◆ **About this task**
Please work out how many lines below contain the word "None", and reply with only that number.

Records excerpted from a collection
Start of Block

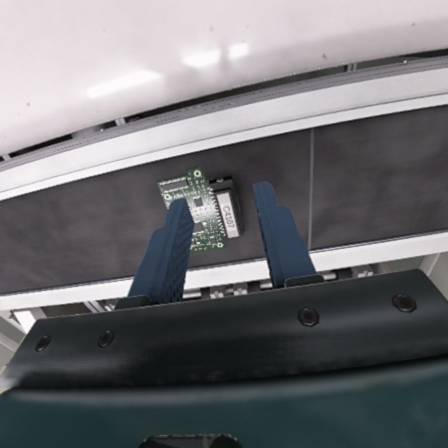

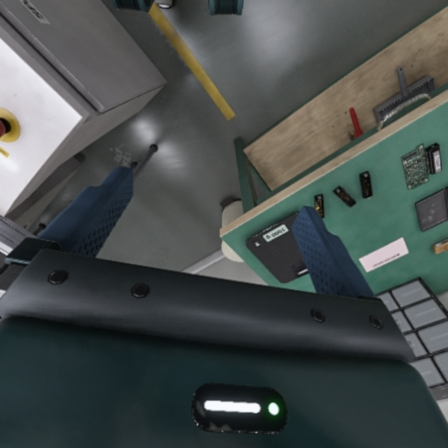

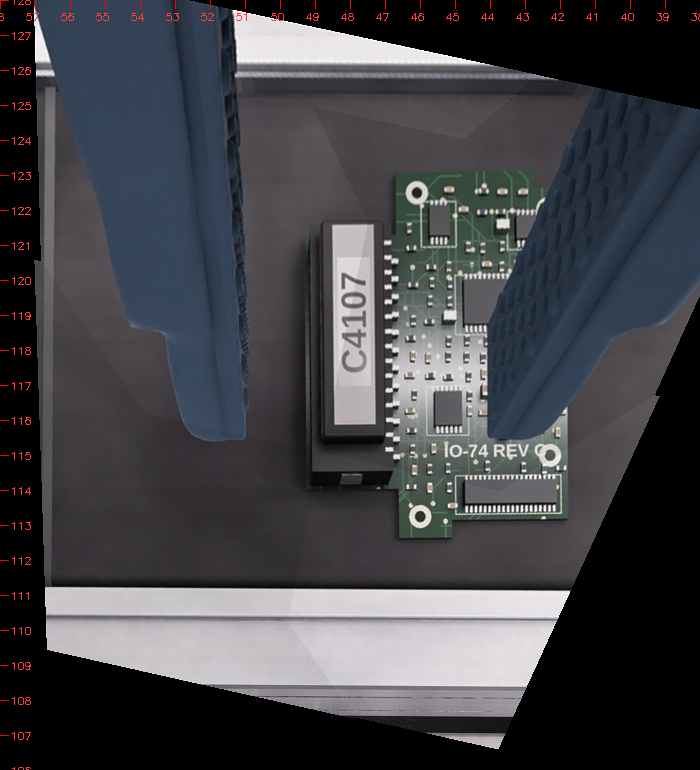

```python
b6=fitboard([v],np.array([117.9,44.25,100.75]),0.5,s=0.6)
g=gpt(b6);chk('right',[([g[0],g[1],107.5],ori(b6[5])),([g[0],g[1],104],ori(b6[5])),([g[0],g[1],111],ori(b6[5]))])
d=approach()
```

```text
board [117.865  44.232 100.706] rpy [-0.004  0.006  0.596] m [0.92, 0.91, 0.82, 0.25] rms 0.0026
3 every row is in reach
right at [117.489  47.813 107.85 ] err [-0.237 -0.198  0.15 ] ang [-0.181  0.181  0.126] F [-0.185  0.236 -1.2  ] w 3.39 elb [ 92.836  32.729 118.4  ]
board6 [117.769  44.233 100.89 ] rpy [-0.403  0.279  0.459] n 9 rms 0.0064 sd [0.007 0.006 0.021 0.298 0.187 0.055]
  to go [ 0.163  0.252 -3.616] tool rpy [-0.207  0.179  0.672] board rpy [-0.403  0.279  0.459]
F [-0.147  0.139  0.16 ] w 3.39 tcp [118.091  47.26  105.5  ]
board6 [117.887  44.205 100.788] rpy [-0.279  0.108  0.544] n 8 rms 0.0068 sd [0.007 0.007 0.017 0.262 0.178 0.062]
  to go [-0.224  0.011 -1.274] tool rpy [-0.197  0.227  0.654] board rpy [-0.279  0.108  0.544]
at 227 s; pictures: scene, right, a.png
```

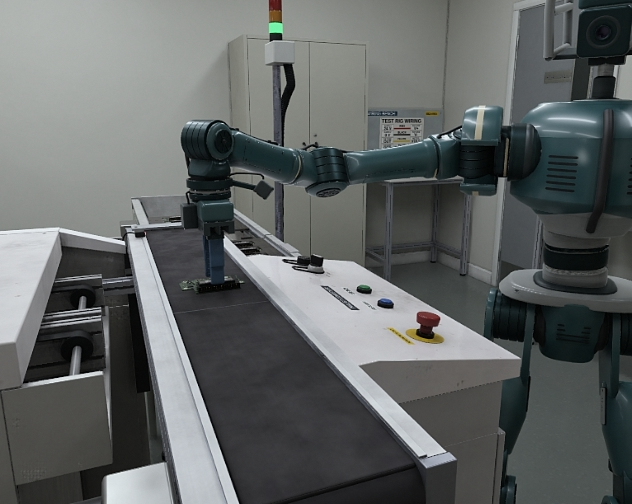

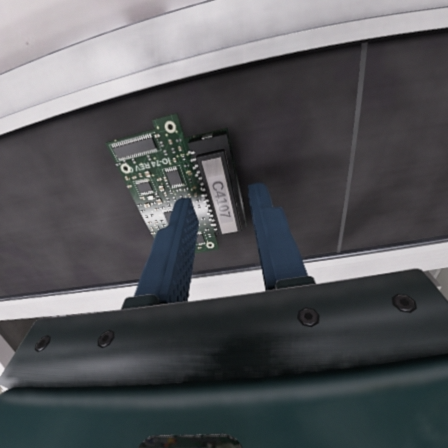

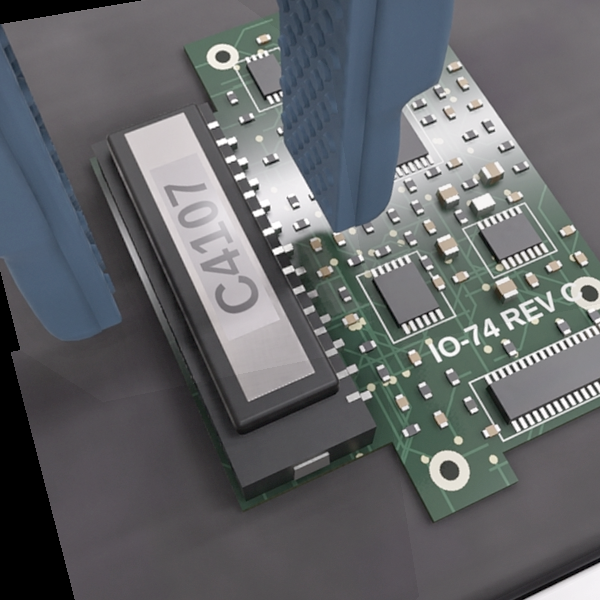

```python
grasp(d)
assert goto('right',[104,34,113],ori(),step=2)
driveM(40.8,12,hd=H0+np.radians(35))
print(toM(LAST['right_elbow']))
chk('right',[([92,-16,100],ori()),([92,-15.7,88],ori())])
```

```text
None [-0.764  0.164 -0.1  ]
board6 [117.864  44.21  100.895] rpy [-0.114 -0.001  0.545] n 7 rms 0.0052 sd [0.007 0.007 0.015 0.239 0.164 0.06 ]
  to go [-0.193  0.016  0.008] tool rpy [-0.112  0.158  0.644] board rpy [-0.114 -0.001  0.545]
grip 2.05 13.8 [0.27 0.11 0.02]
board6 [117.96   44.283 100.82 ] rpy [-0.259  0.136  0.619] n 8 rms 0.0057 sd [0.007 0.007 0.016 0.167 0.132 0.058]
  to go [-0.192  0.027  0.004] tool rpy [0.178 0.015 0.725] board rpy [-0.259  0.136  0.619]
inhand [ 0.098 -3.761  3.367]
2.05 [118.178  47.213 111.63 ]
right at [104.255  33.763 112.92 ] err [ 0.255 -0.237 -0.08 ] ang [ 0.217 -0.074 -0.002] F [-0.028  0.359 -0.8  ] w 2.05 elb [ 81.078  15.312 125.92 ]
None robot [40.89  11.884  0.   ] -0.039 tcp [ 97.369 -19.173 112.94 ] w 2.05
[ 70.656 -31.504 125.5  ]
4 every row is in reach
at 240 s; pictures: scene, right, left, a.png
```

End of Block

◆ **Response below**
2